15. The ultrasound diagnosis apparatus of claim 1, wherein

the processor creates the image of the two-dimensional structure based on reflected waves of the ultrasounds transmitted in different directions from the transmitter/receiver to the subject, and

the transmission controller controls a variation in the adjusted parameter of the ultrasound to be transmitted/received at a larger angle from a traveling direction of the puncture needle to be greater than a variation in the adjusted parameter of the ultrasound to be transmitted/received at a smaller angle from the traveling direction, in a plane of the two-dimensional structure.

16. The ultrasound diagnosis apparatus of claim 1, further comprising:

a frequency setter that sets at least one of a frequency band of the ultrasound used for creating the image of the two-dimensional structure and an intensity distribution in the frequency band, wherein

the frequency setter executes at least one of settings: to shift the frequency band used for creating the image of the two-dimensional structure to a lower frequency side within a predetermined range including the acquired estimated tip position in comparison with the frequency band in an external area of the predetermined range; and to shift the intensity distribution to a lower frequency side of the frequency band within the predetermined range in comparison with the intensity distribution in the external area.

17. The ultrasound diagnosis apparatus of claim 1, wherein the display controller controls the display to display a predetermined indication when the transmitter/receiver transmits/receives the ultrasound whose parameter is adjusted by the transmission controller.

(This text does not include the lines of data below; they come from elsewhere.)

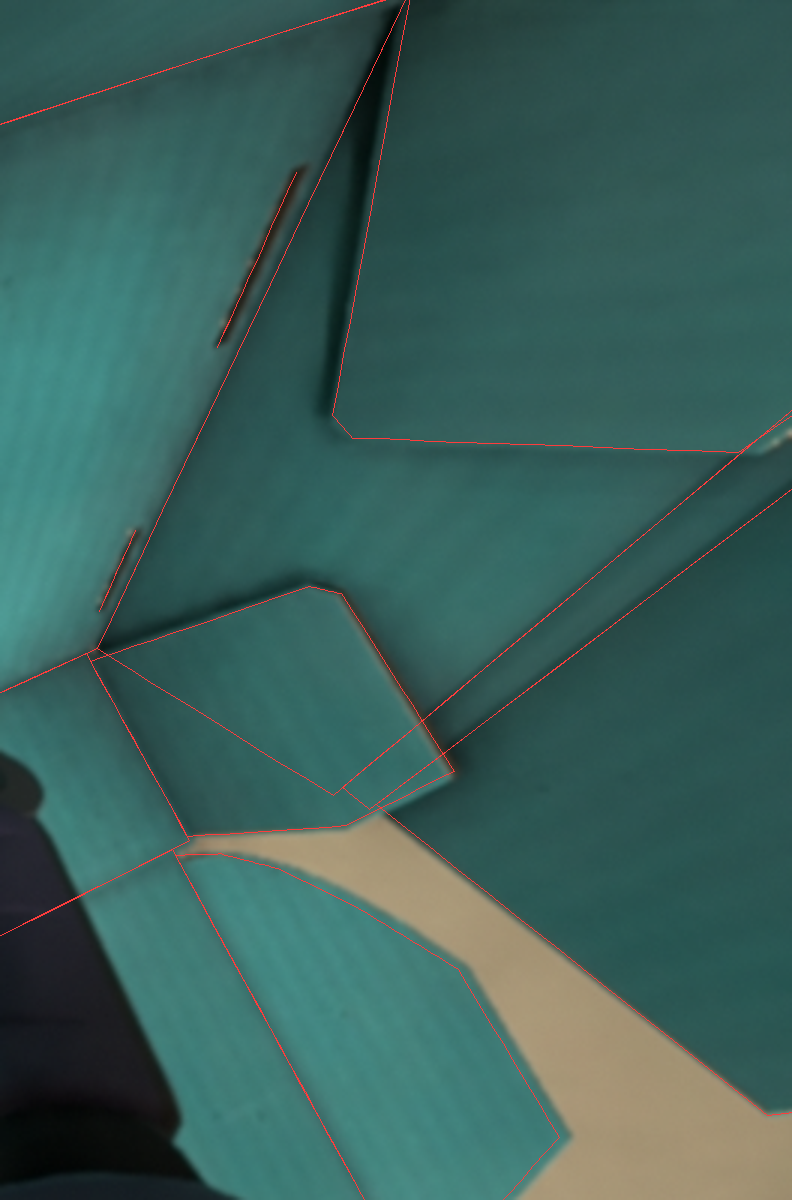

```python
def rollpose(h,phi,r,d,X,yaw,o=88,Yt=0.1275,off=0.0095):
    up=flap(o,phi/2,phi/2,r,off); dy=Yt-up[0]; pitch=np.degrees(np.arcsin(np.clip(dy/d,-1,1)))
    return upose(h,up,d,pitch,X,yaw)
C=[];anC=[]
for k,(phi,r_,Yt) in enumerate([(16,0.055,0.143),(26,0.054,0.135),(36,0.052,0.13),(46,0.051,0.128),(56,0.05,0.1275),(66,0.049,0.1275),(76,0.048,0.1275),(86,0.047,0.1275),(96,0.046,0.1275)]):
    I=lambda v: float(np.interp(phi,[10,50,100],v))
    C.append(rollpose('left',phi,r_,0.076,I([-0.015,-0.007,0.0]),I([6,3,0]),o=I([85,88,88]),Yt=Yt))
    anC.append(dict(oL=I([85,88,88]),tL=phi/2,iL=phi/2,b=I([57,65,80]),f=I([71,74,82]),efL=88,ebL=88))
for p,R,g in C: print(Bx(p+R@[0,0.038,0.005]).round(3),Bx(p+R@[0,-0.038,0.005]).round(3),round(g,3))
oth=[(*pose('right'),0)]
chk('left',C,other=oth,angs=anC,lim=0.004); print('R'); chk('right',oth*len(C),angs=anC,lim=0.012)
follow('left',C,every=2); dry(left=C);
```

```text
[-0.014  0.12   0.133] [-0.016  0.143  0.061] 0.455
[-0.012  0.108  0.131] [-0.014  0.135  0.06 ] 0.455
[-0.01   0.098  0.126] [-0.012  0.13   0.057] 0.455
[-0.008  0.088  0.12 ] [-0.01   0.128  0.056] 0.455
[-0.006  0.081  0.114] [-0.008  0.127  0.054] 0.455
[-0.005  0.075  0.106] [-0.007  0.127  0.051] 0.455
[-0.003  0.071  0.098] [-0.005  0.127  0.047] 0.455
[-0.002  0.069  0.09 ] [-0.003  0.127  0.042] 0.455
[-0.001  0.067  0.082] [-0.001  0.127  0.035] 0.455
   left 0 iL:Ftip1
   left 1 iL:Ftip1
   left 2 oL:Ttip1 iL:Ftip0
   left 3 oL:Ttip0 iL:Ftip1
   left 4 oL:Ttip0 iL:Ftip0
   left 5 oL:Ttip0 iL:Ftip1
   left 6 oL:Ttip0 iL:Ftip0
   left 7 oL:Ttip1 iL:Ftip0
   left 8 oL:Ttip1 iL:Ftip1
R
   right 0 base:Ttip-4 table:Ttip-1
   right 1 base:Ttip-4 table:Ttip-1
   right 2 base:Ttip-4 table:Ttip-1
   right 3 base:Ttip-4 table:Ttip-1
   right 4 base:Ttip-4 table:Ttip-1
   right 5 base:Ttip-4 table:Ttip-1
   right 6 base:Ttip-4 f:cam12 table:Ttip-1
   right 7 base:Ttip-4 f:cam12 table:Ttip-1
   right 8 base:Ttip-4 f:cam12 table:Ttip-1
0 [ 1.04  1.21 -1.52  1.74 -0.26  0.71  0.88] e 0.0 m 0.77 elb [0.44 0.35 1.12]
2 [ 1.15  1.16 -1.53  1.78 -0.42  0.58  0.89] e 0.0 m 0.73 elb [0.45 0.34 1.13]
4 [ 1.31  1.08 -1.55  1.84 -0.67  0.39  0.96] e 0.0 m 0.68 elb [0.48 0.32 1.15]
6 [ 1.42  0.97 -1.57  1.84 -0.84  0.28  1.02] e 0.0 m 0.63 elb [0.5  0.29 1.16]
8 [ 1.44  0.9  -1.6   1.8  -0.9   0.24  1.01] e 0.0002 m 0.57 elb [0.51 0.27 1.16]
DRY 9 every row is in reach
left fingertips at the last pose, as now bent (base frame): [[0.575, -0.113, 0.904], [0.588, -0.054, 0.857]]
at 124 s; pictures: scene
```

18. The ultrasound diagnosis apparatus of claim 2, wherein the display controller controls the display to display a predetermined indication when the transmitter/receiver receives the ultrasound including at least one of the frequency band and the intensity distribution in the frequency band which are shifted to the lower frequency side by the frequency setter.

19. The ultrasound diagnosis apparatus of claim 1, wherein the position acquirer acquires the estimated tip position based on a difference among the multiple images of the two dimensional structures acquired at different timings.

20. The ultrasound diagnosis apparatus of claim 1, wherein the position acquirer acquires the estimated tip position based on information on a traveling length and direction of the puncture needle, the information being obtained from a puncturing mechanism of the puncture needle.